State v. Brown

491 So. 2d 462 | La. Ct. App. | 1986

CARTER, Judge.

Defendant, Wilbert Brown, was charged by bill of information with felony theft, in violation of LSA-R.S. 14:67. Defendant entered a plea of not guilty and waived his right to a jury trial. The trial court convicted defendant as charged and subsequently sentenced him to serve three years at hard labor, to be served consecutively to sentences imposed for two other offenses. He has appealed, urging as his only assignment of error that the trial court erred in admitting hearsay evidence.1

FACTS

Defendant was charged with the theft of a pair of removable roof panels from a car owned by Polk Chevrolet, a Baton Rouge car dealership. These “T-tops”, valued at $410.00 each, were stolen from a Chevrolet Corvette at approximately noon, in view of several employees of the company.

One of the employees, Ernest Glass, saw two black males in an older model gold Oldsmobile drive onto the dealership lot and observed one of the men remove the roof panels. Glass notified other employees of the theft in progress. A second employee, Earl Meyers, was able to obtain the license number of the vehicle, as well as descriptions of the car and the perpetrators. A third employee, Howard Sibley, obtained a close view of the driver of the vehicle. The information gathered by these men was promptly disclosed to investigating officers.

The license registration was traced to a woman named Sandra Martin, who lived with the defendant in an apartment about three miles from the dealership. Approximately twenty minutes after the initial police report, investigating officers contacted Ms. Martin at her home and at that time located the vehicle in the parking lot of the apartment complex in which she lived. Based upon information provided by Ms. Martin, a photographic lineup was compiled, which included a photograph of the defendant. This lineup was apparently shown only to Howard Sibley. Sibley immediately selected defendant’s photograph from the array, and defendant was arrested for felony theft.

ADMISSION OF HEARSAY EVIDENCE

The state called Larry Wright, a deputy with the East Baton Rouge Sheriff’s office, to testify about the police investigation. Deputy Wright related the results of the vehicle registration check and his contact with Sandra Martin. On redirect examination, the state asked him how he obtained the name of defendant to include in the photographic lineup. Defendant objected, arguing that the question called for a hearsay response. The trial court overruled the objection, and Wright testified that Sandra Martin provided information which led him to include defendant’s photograph. Defendant now claims the testimony attempted to prove the truth of an out-of-court statement by Sandra Martin that she furnished the name to Wright for the purpose of including his photograph in the lineup.

. Hearsay evidence is evidence of an un-sworn, out-of-court statement made by a *464person other than the testifying witness which is introduced for the truth of its content. State v. Valentine, 464 So.2d 1091 (La.App. 1st Cir.), writ denied, 468 So.2d 572 (La.1985). Hearsay evidence is not admissible except under recognized exceptions. LSA-R.S. 15:434. However, if such a statement is offered for any other purpose, then the statement is not hearsay. State v. Valentine, supra.

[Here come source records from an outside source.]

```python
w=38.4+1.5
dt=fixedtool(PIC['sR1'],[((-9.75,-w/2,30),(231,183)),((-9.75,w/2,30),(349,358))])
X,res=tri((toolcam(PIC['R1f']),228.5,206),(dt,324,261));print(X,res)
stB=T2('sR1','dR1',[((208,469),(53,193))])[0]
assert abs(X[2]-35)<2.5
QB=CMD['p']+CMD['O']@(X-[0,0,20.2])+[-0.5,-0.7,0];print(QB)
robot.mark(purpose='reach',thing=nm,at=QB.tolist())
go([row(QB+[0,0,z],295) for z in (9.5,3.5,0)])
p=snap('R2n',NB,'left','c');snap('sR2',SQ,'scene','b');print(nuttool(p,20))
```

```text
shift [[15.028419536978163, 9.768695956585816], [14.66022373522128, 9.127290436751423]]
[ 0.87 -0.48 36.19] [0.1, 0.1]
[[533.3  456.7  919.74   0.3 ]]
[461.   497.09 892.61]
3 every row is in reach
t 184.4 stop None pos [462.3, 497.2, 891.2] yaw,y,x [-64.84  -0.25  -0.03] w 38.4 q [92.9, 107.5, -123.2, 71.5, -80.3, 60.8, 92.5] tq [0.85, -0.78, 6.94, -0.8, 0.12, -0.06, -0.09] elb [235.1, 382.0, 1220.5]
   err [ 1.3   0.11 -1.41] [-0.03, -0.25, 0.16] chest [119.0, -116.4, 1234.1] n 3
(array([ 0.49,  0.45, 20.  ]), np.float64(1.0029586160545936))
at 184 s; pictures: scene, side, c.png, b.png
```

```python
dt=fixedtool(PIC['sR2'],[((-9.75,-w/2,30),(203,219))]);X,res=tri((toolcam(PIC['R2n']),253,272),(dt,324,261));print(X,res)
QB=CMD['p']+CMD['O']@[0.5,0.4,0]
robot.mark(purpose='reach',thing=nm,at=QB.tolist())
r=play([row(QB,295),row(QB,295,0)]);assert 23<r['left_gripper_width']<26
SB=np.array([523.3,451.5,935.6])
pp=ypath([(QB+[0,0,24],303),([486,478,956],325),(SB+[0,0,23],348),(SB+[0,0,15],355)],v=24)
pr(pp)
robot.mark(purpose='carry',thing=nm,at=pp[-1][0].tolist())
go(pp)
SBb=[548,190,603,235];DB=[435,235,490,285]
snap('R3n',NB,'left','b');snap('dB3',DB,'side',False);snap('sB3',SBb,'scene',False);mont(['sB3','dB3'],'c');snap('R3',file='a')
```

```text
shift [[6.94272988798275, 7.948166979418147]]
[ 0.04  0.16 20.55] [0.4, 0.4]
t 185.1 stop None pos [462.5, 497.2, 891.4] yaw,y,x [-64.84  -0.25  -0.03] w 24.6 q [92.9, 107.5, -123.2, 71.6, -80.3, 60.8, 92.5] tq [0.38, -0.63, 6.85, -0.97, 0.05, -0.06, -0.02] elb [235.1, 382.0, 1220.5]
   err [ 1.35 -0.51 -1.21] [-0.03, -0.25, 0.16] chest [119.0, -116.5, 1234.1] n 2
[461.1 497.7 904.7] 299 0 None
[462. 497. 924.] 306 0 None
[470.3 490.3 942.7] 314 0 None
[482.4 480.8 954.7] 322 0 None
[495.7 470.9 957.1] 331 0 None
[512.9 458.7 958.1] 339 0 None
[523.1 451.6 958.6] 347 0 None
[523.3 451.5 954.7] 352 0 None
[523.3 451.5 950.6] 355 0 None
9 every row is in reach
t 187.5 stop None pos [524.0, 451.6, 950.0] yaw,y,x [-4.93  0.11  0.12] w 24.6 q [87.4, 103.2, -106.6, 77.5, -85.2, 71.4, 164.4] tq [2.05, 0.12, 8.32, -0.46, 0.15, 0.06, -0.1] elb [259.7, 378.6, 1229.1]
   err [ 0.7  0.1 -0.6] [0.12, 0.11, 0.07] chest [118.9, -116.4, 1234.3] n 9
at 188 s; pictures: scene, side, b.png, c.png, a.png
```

Initially, we note the objection set forth by defendant is not a hearsay objection. Defendant’s allegation, that the testimony was elicited to prove that Sandra Martin furnished defendant’s name to Deputy Wright for the purpose of including defendant’s photograph in the lineup, is without merit. Wright was not attempting to introduce evidence of Martin’s motivation for making the statement, but his own reason for placing defendant’s photograph in the array.

In his conclusion, defendant states the question and answer were objectionable because the trier of fact could infer that Ms. Martin told Deputy Wright the identity of the driver of her automobile. In this context, defendant does raise a hearsay objection. However, the testimony to which he objects is not hearsay.

A witness is generally competent to testify that a statement was made to him so long as no attempt is made to vouch for the credibility of its contents. State v. Watson, 449 So.2d 1321 (La.1984), cert. denied, 469 U.S. 1181, 105 S.Ct. 939, 83 L.Ed.2d 952 (1985). A police officer, in explaining his own actions, may refer to statements made to him by other persons involved in the case. Such statements are admitted not to prove the truth of the assertion, but to explain the sequence of events leading to the arrest of the defendant from the viewpoint of the investigating officer. State v. Watson, supra; State v. Edwards, 406 So.2d 1331 (La.1981), cert. denied, 456 U.S. 945, 102 S.Ct. 2011, 72 L.Ed.2d 467 (1982). For that reason, the testimony is not objectionable.

Moreover, we note that defendant was convicted after a bench trial. Even if the testimony were inadmissible, a judge, by virtue of his training in the law, is able to disregard irrelevant matters which are possibly prejudicial. State v. Bowman, 434 So.2d 1175 (La.App. 1st Cir.1983).

Accordingly, defendant’s conviction and sentence are affirmed.

CONVICTION AND SENTENCE AFFIRMED.

. The same assignment of error was filed by defendant’s retained trial counsel and the Office of the Public Defender. The appellate brief was filed by the Office of the Public Defender.